Il existe une filiation légitime de l’État démocratique en État fasciste. Nous avons déjà remarqué qu’au point de vue théorique aucune contradiction n’existe entre ces deux formes d’État capitaliste. L’une et l’autre excluent, en principe, la fondation d’organismes de classe et c’est de haute lutte que les ouvriers ont conquis un droit à leurs organisations, au sein des États démocratiques, en portant ainsi directement atteinte aux bases mêmes des Constitutions bourgeoises qui élargissent les droits des organisations, mais pour aiguillonner, dans l’enceinte des organismes étatiques, les mouvements sociaux. Si l’État démocratique a pu subsister malgré la fondation des institutions de classe qui lui étaient opposées, ce n’est pas grâce à ses caractères spécifiques qui étaient irrémédiablement hostiles au prolétariat, mais parce que la situation historique du capitalisme ascendant pouvait tolérer la présence de ces formations. D’autre part, dès leur victoire, les ouvriers qui avaient fondé leurs organismes, voyaient leur conquête directement menacée par l’œuvre de corruption qui voulait faire déboucher leurs institutions dans le cadre du régime étatique du capitalisme.

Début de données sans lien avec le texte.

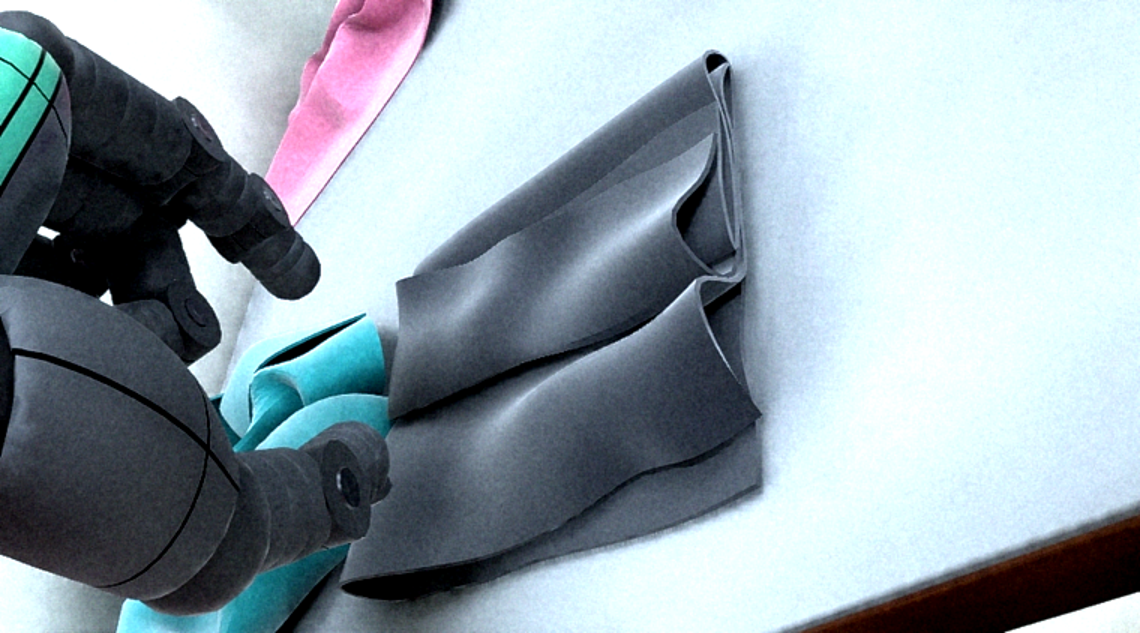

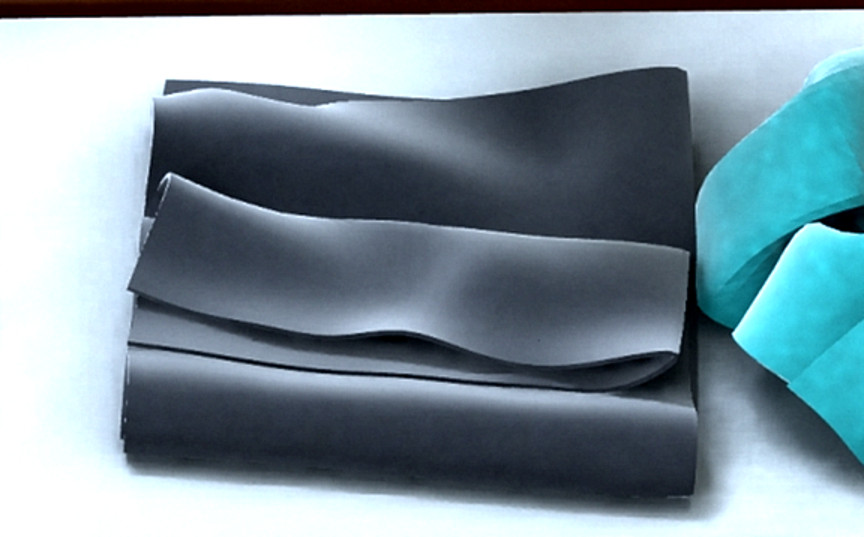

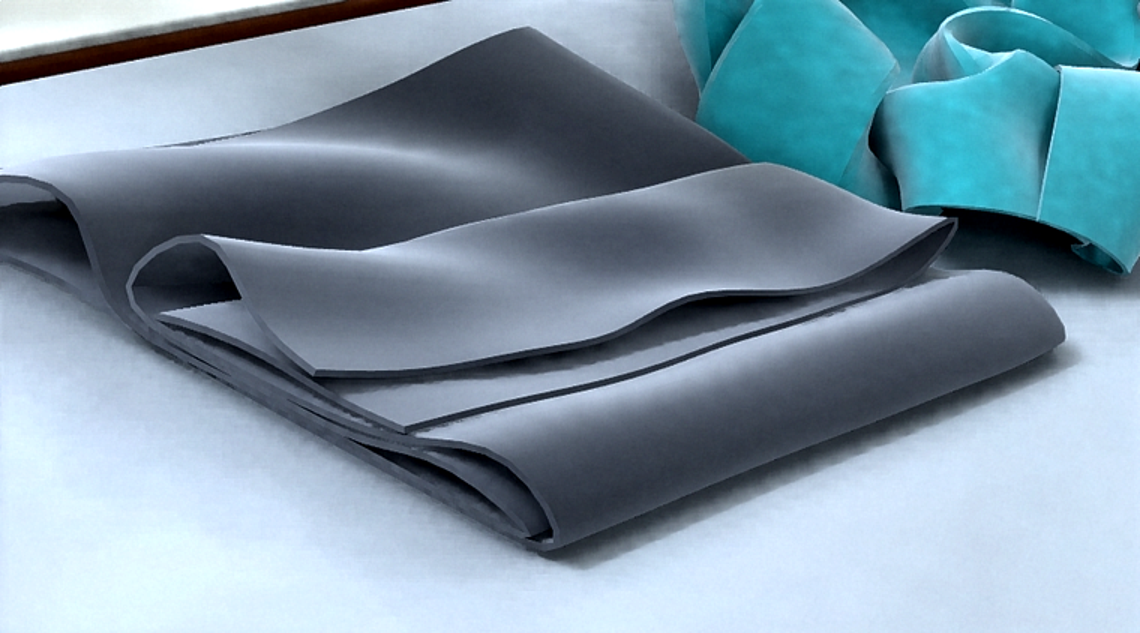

D’ailleurs, les événements de l’après-guerre nous montrent - en Allemagne d’une façon encore plus marquée qu’en Italie - qu’après la défaite révolutionnaire et en vue d’empêcher le prolétariat d’en retirer les enseignements, la manœuvre bourgeoise devant porter à la victoire du fascisme s’accomplit sous la forme d’une évolution qui permettra au fascisme de balayer toutes les forces et les partis qui, autrefois, représentaient les piliers du régime capitaliste. Ces derniers n’auront aucune base sur laquelle appuyer leur opposition au fascisme, car ils ne peuvent pas se réclamer des intérêts historiques de la seule classe qui, par son assaut révolutionnaire, a forcé le capitalisme à recourir au fascisme, de la seule classe qui pourra, demain, déclencher l’insurrection pour abattre le capitalisme dans sa nouvelle forme d’organisation fasciste. Qu’il y ait - en liaison avec les innombrables épisodes de la lutte héroïque des ouvriers contre le fascisme - des éléments ayant appartenu ou se revendiquant des idéologies démocratiques, cela ne prouve nullement une opposition inconciliable entre l’État démocratique et l’État fasciste. Cela prouve seulement que la tourmente sociale peut déterminer des expressions glorieuses même dans des milieux idéologiques et politiques qui ont représenté - et escomptent encore pouvoir représenter - le dernier bastion de la défense du régime capitaliste.